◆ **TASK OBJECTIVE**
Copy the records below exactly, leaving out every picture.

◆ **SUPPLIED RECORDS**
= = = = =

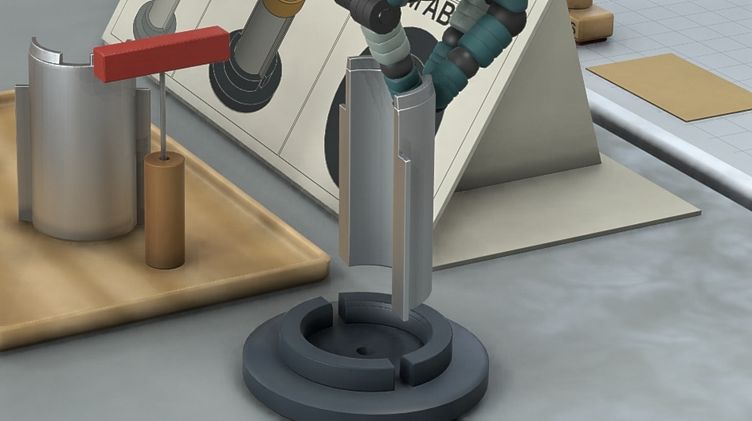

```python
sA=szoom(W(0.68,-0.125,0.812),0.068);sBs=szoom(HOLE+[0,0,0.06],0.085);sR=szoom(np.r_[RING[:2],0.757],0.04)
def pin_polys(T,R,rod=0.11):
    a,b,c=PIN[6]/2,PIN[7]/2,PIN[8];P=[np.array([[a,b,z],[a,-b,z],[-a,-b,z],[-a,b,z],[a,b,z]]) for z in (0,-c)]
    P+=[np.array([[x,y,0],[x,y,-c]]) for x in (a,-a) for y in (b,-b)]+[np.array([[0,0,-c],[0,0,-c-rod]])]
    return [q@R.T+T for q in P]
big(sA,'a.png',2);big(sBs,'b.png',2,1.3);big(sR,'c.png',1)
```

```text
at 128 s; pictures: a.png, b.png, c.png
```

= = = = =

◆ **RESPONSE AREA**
```python
sA=szoom(W(0.68,-0.125,0.812),0.068);sBs=szoom(HOLE+[0,0,0.06],0.085);sR=szoom(np.r_[RING[:2],0.757],0.04)
def pin_polys(T,R,rod=0.11):
    a,b,c=PIN[6]/2,PIN[7]/2,PIN[8];P=[np.array([[a,b,z],[a,-b,z],[-a,-b,z],[-a,b,z],[a,b,z]]) for z in (0,-c)]
    P+=[np.array([[x,y,0],[x,y,-c]]) for x in (a,-a) for y in (b,-b)]+[np.array([[0,0,-c],[0,0,-c-rod]])]
    return [q@R.T+T for q in P]
big(sA,'a.png',2);big(sBs,'b.png',2,1.3);big(sR,'c.png',1)
```

```text
at 128 s; pictures: a.png, b.png, c.png
```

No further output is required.